A quick note to stay tuned for a new discussion thread coming next Tuesday, March 1, beginning at 9 a.m. (MST). Look for the email in your inbox. We’ll answer any questions you might have from 10:00 a.m. to noon, and leave the thread open all day for your comments, suggestions, then circle back in the afternoon to answer more questions. We are very much looking forward to hearing your thoughts on how we’ve been doing and what you’d like to see The Border Chronicle cover in the future. Thank you for your support and hasta pronto!
It’s Time to Retire the Term “Border Security”
Not only is it a lie, it also prevents us from imagining an alternative for a better world for all people
On February 12 and 13, the media outlet NewsNation asked 1,037 people the following question in a poll: Should the U.S. government’s “spending on border security to prevent illegal immigration increase, decrease, or stay the same?” The results were for the border hawks: 48 percent said they wanted an increase, while 20 percent wanted a decrease. The conclusion? A “plurality of Americans” want “increased funding for security at the U.S.’s southern border.”
I was surprised by the decisive margin but wondered if the term “border security” skewed the result. In fact, that confusing term should not have been in the question. The concept of border security not only hinders any real understanding about the border and border policy, but also any real discussion. Even worse, it prevents us from imagining any sort of alternative or potential for a better world for all people.
Unlike some of its more overtly racist counterparts, the descriptor “border security” has long formed part of the national lexicon as a benign cliché. Try googling “I am for border security” and you get an array of people with different political ideologies repeating this mantra. The same people would probably not say, “I’m for maiming and imprisoning people,” with the same confidence. But this is the effectiveness of a cliché, or what the Oxford dictionary describes as a phrase that is “overused and betrays a lack of original thought.”
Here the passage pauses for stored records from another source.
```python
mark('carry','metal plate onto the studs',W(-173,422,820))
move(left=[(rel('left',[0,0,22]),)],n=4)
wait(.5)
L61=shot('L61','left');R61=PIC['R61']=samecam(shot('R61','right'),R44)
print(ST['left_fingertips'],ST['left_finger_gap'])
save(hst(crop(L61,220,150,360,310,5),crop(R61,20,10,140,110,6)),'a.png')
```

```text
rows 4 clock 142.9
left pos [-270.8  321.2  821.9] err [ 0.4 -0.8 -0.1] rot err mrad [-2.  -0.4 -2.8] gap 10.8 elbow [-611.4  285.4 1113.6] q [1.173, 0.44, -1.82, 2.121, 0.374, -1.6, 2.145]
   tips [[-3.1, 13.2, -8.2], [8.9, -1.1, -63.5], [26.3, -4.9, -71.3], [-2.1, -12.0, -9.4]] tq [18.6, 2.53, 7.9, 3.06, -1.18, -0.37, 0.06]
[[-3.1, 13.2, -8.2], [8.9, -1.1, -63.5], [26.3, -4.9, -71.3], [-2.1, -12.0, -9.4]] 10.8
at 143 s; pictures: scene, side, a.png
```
In the case of “border security,” I would take it a step further and highlight the lack of critical thought. For one, the term is inaccurate. Border security is designed to make things as difficult, dangerous, and insecure for people on purpose. Creating insecurity has long been a part of the border deterrence strategy. This year’s re-implementation of “Remain in Mexico,” that forces people (often families) to wait in Mexico often for months for an asylum hearing, is the latest example of how border security creates vulnerability, precarity, and insecurity.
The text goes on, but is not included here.